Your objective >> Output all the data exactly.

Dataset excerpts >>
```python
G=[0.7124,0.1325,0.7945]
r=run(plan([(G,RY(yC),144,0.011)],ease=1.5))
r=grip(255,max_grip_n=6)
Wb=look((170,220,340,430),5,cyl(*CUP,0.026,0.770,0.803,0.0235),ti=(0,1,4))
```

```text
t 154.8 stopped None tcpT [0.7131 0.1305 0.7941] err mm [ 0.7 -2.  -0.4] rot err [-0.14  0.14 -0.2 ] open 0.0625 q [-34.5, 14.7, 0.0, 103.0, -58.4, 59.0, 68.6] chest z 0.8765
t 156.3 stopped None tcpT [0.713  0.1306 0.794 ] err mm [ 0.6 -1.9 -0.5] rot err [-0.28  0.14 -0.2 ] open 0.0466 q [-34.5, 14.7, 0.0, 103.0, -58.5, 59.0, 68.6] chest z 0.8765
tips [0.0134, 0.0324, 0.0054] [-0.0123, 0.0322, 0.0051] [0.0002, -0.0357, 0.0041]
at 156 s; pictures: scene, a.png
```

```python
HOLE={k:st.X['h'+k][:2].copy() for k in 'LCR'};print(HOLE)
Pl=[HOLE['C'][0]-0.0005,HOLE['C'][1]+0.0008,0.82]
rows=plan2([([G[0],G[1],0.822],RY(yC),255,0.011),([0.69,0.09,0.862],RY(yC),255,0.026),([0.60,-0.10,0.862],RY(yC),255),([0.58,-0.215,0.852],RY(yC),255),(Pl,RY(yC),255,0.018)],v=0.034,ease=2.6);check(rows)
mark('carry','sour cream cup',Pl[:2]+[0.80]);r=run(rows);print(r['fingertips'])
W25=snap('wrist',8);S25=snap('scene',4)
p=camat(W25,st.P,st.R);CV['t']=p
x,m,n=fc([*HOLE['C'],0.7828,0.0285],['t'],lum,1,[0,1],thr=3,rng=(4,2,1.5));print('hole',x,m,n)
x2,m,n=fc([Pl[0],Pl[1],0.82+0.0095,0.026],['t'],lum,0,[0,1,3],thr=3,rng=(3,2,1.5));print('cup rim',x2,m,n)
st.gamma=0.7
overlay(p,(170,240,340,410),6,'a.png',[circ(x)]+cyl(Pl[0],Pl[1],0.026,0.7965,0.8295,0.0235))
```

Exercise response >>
```python
G=[0.7124,0.1325,0.7945]
r=run(plan([(G,RY(yC),144,0.011)],ease=1.5))
r=grip(255,max_grip_n=6)
Wb=look((170,220,340,430),5,cyl(*CUP,0.026,0.770,0.803,0.0235),ti=(0,1,4))
```

```text
t 154.8 stopped None tcpT [0.7131 0.1305 0.7941] err mm [ 0.7 -2.  -0.4] rot err [-0.14  0.14 -0.2 ] open 0.0625 q [-34.5, 14.7, 0.0, 103.0, -58.4, 59.0, 68.6] chest z 0.8765
t 156.3 stopped None tcpT [0.713  0.1306 0.794 ] err mm [ 0.6 -1.9 -0.5] rot err [-0.28  0.14 -0.2 ] open 0.0466 q [-34.5, 14.7, 0.0, 103.0, -58.5, 59.0, 68.6] chest z 0.8765
tips [0.0134, 0.0324, 0.0054] [-0.0123, 0.0322, 0.0051] [0.0002, -0.0357, 0.0041]
at 156 s; pictures: scene, a.png
```

```python
HOLE={k:st.X['h'+k][:2].copy() for k in 'LCR'};print(HOLE)
Pl=[HOLE['C'][0]-0.0005,HOLE['C'][1]+0.0008,0.82]
rows=plan2([([G[0],G[1],0.822],RY(yC),255,0.011),([0.69,0.09,0.862],RY(yC),255,0.026),([0.60,-0.10,0.862],RY(yC),255),([0.58,-0.215,0.852],RY(yC),255),(Pl,RY(yC),255,0.018)],v=0.034,ease=2.6);check(rows)
mark('carry','sour cream cup',Pl[:2]+[0.80]);r=run(rows);print(r['fingertips'])
W25=snap('wrist',8);S25=snap('scene',4)
p=camat(W25,st.P,st.R);CV['t']=p
x,m,n=fc([*HOLE['C'],0.7828,0.0285],['t'],lum,1,[0,1],thr=3,rng=(4,2,1.5));print('hole',x,m,n)
x2,m,n=fc([Pl[0],Pl[1],0.82+0.0095,0.026],['t'],lum,0,[0,1,3],thr=3,rng=(3,2,1.5));print('cup rim',x2,m,n)
st.gamma=0.7
overlay(p,(170,240,340,410),6,'a.png',[circ(x)]+cyl(Pl[0],Pl[1],0.026,0.7965,0.8295,0.0235))
```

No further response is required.